The Church of Saint George on Banovo Brdo

The Church of Saint George on Banovo Brdo

This church carefully brings together family memory, émigré craftsmanship, and Belgrade’s architectural tradition. Its architecture combines a cruciform plan, an expressive apse, a wooden iconostasis, and unique icons.

ул. Кировљева, 1, Белград

The Church of Saint George on Banovo Brdo was built between 1928 and 1932 according to the design of the Russian architect Vasily Androsov. This was a time when Belgrade was growing rapidly, acquiring the character of a capital, and religious architecture was becoming woven into the urban fabric: a church had to serve as a recognizable landmark, but it also had to remain in tune with the “spirit of the age.”
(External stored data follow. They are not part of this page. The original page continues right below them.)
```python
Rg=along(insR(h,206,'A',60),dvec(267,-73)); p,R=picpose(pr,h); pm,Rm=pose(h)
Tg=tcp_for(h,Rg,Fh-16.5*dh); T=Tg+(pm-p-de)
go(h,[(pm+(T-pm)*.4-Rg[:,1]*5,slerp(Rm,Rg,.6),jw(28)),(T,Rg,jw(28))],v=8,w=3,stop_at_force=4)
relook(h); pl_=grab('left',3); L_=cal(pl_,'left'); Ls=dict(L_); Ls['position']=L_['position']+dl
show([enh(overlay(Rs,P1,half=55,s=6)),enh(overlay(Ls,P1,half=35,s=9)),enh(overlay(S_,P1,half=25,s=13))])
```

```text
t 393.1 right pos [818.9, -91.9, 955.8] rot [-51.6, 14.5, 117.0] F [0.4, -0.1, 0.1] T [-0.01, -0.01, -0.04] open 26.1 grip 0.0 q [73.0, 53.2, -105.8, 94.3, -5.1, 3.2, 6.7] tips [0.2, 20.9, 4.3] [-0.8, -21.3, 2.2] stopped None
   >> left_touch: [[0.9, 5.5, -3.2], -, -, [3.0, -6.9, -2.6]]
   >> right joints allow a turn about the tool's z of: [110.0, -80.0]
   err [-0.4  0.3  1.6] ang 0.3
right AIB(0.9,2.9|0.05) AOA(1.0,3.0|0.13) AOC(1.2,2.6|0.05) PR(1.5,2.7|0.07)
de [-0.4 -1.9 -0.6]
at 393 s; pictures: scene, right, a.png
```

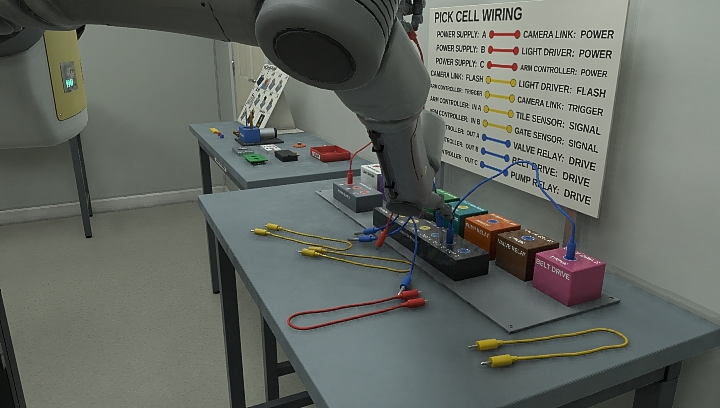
The idea behind the construction of the church was not entirely typical for Belgrade at that time. This was a personal story rather than a “state commission,” so common in that period: in 1925, the Belgrade merchant Mitar Jovanović appealed to Patriarch Dimitrije with a request to build a church in memory of his two children who had died at an early age. He donated the land, asked that the church be dedicated to Saint George — the patron saint of his family — and requested that a family crypt be built beneath it.

Architecturally, the church is designed as an inscribed cross, a trefoil, in the Neo-Byzantine traditions characteristic of Belgrade’s sacred buildings between the two world wars.
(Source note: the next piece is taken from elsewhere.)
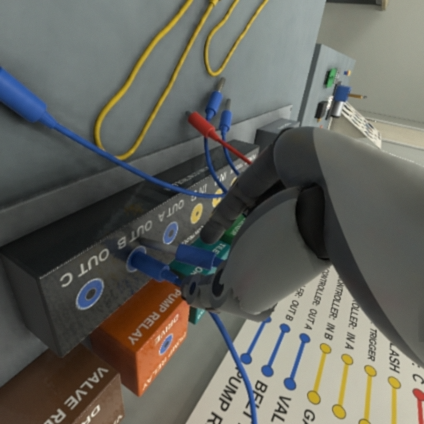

It is worth looking closely at the apse: on the outside it is five-sided, while on the inside it is semicircular. The choir apses on the northern and southern sides open onto the naos, giving the space both acoustic and spatial fullness.

Pay attention also to the main entrance: it is emphasized by columns. Even when the decoration is restrained, the entrance must be marked: a church always constructs a boundary between the secular and the sacred, between what is accessible to human experience and what lies far beyond its limits.

The wooden iconostasis is the work of Nestor Aleksić. There are also large icons, among which the icon of Saint Nicholas stands out — an original work by the Russian artist Kolesnikov. Here, once again, we can see the characteristic mechanism of émigré presence: not to “imitate a style,” but to weave one’s own craftsmanship into the local tradition.